The phrase “strict control variable approach” is somewhat vague. As a Monaco user, I would point out that even when using the same planning parameters, different optimization runs can yield varying results due to the stochastic nature of the Monte Carlo algorithm. This is an inherent limitation in comparative planning studies and should be acknowledged. How did the authors ensure that the two plans differed solely in arc geometry? Were multiple optimization attempts performed for each plan? If so, how many trials were needed to achieve clinically acceptable results, and were the best plans selected for comparison? More methodological detail would be appreciated.
The analysis is overall well presented; however, the authors should acknowledge that the statement regarding extended treatment time with single-beam dual-arc techniques may not be entirely accurate. In clinical practice, the additional time required to register the second beam, rotate the collimator, and initiate delivery needs to be taken into account. For instance, in our department using a VersaHD linac, we estimated this additional time to be approximately 30/40 seconds. As such, we often prefer single-beam single-arc plans to optimize treatment efficiency. This observation is supported by Panizza et al. (https://doi.org/10.3390/cancers16010013), and we suggest the authors include this point as a limitation of the time analysis presented.
**PeerJ Staff Note:** It is PeerJ policy that additional references suggested during the peer-review process should only be included if the authors are in agreement that they are relevant and useful.
The manuscript entitled “Dosimetric Comparison Between Monaco Single-Beam Dual-Arc and Dual-Beam Single-Arc VMAT Optimization in Lung SBRT: A Retrospective Study” has the following comments for corrections before publication in PeerJ.
1. The title is clear and concise, but could be improved for specificity. Suggested title: “Comparative Dosimetric Evaluation of Single-Beam Dual-Arc Versus Dual-Beam Single-Arc VMAT Strategies in Lung SBRT Using the Monaco TPS”
2. The "complexity index" is cited but lacks a precise formula or reference in the main text. Clarify how the complexity metric is defined (Edge Metric?), citing Younge et al. (2016), and provide its formula or calculation method.
3. All plans are normalized to 95% PTV coverage at 50 Gy. However, since 1B2A and 2B1A differ in beam arrangement, this could be a biased interpretation. Include justification for this normalization strategy. Discuss whether the same normalization favors one method in terms of MU or dose spill.

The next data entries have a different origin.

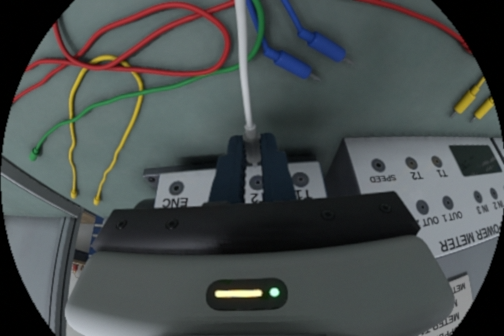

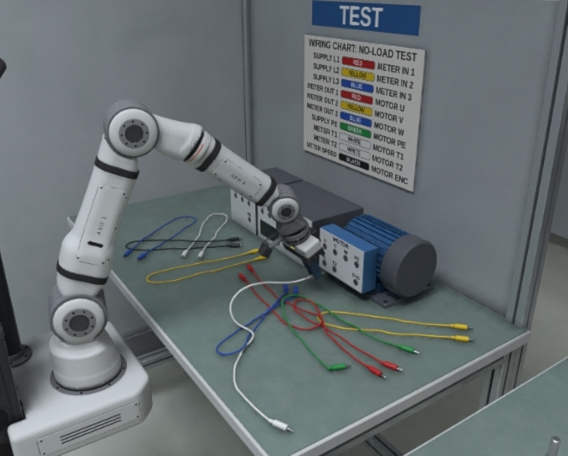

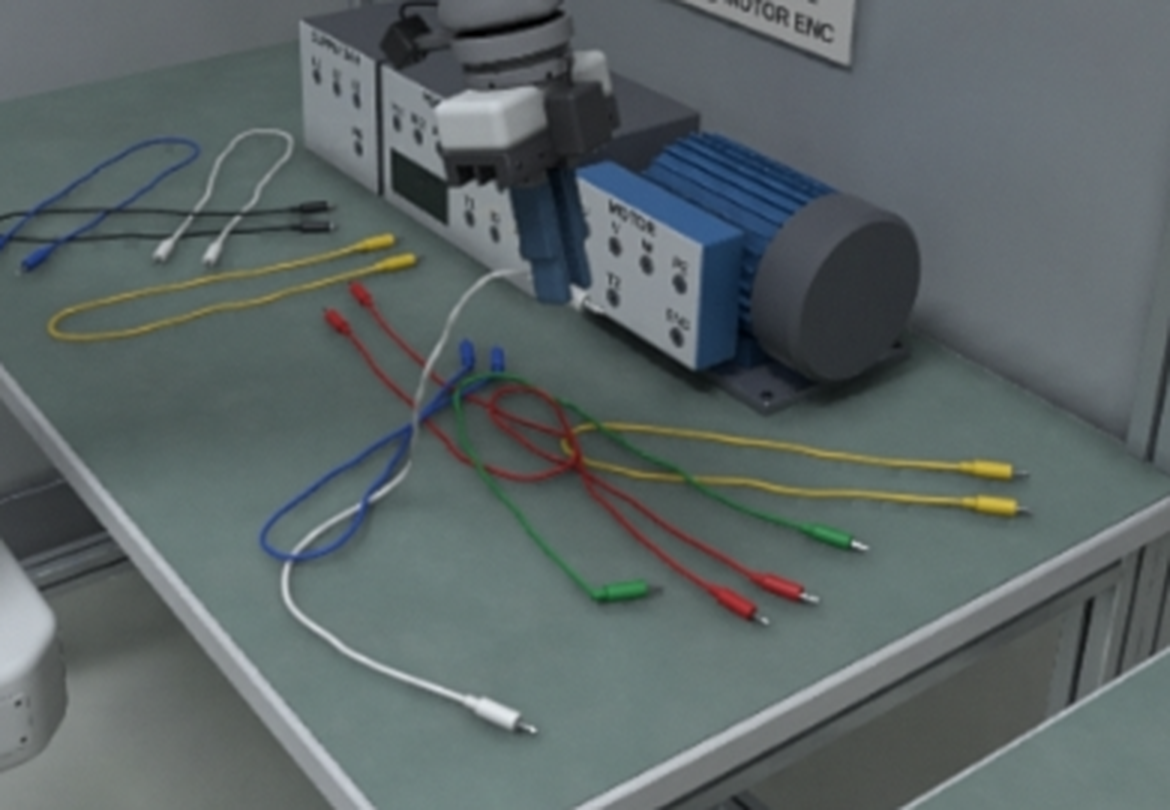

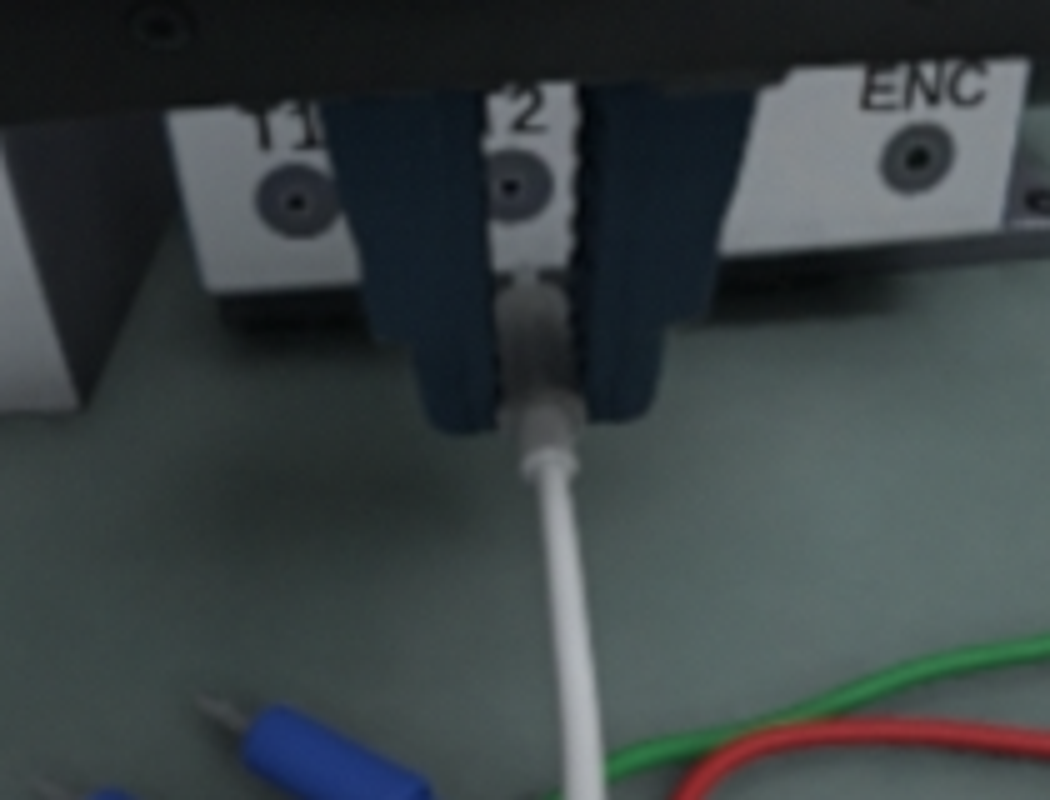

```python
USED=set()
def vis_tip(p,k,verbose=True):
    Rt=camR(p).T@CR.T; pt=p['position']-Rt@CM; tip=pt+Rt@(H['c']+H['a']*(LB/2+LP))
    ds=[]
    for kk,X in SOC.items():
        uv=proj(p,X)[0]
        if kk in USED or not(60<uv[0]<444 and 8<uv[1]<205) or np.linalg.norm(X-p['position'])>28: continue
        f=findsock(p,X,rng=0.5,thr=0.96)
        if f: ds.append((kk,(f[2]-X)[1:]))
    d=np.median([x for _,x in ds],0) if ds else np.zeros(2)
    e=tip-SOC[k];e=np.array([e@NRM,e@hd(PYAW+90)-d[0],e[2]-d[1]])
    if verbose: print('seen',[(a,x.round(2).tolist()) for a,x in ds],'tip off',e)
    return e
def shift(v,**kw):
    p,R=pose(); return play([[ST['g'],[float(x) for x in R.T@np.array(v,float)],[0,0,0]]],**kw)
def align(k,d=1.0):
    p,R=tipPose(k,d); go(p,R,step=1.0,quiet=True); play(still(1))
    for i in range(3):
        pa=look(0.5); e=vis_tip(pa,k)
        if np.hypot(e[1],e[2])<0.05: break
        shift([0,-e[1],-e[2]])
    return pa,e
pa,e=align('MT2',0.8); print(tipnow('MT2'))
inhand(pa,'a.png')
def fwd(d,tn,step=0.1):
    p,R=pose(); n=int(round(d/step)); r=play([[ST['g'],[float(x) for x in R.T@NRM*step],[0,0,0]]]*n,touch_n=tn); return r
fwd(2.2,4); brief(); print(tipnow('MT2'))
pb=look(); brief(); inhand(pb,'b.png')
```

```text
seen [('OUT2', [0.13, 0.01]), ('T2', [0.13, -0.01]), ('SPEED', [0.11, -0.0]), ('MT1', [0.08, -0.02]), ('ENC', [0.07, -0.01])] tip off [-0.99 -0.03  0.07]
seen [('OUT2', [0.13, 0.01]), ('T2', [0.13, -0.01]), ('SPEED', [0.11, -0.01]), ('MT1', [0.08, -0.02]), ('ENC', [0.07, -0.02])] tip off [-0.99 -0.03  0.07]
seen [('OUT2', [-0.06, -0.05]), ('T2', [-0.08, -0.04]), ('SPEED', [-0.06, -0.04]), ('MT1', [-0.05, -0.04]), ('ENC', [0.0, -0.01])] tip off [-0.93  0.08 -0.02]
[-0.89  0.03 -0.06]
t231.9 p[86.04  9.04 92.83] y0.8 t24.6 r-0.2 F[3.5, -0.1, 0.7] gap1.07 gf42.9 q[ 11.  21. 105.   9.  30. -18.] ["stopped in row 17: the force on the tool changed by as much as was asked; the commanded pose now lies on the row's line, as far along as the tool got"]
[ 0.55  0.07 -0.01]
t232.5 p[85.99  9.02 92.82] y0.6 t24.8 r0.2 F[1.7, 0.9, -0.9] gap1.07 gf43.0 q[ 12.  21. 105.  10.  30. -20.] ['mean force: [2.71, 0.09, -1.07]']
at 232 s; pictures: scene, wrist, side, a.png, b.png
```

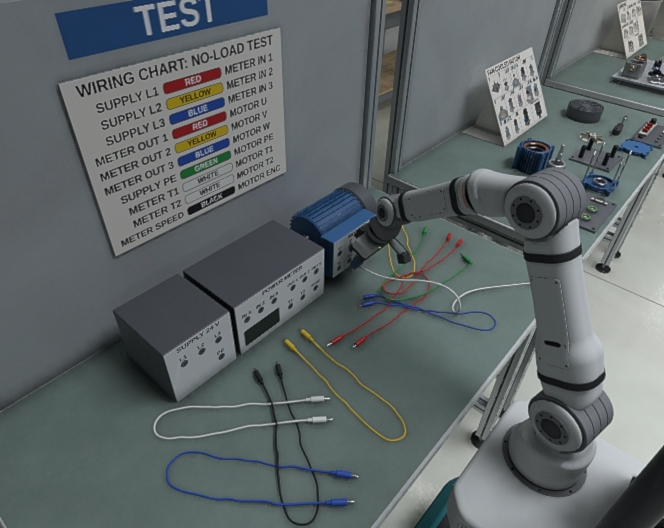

4. The Introduction section is well-structured but overly long. Consider splitting into (Clinical background - VMAT and Monaco TPS technical overview - Study rationale)
5. The methods section has a very good level of detail. However, Figure 1 is referenced but not visible in the submitted version. Ensure all figures are properly embedded.
6. In the results section, some tables repeat in figures (e.g., DVH metrics and box plots). Consider streamlining presentation: retain one detailed table and one summarizing figure per section (ITV/PTV, OARs, complexity). Tables 1-3 should use consistent units (e.g., Gy or cGy).
7. The discussion has excellent comparative insight but lacks mention of plan deliverability or QA feasibility in high-complexity cases, and respiratory motion management, and whether arc types influence motion robustness.
8. Generally, the comparison between 1B2A and 2B1A in the Monaco TPS context is important and clinically relevant. The study is valuable for centers using Monaco TPS, but should emphasize its single-center, retrospective nature more explicitly in limitations, and discuss generalizability to other TPS systems (e.g., Eclipse, RayStation).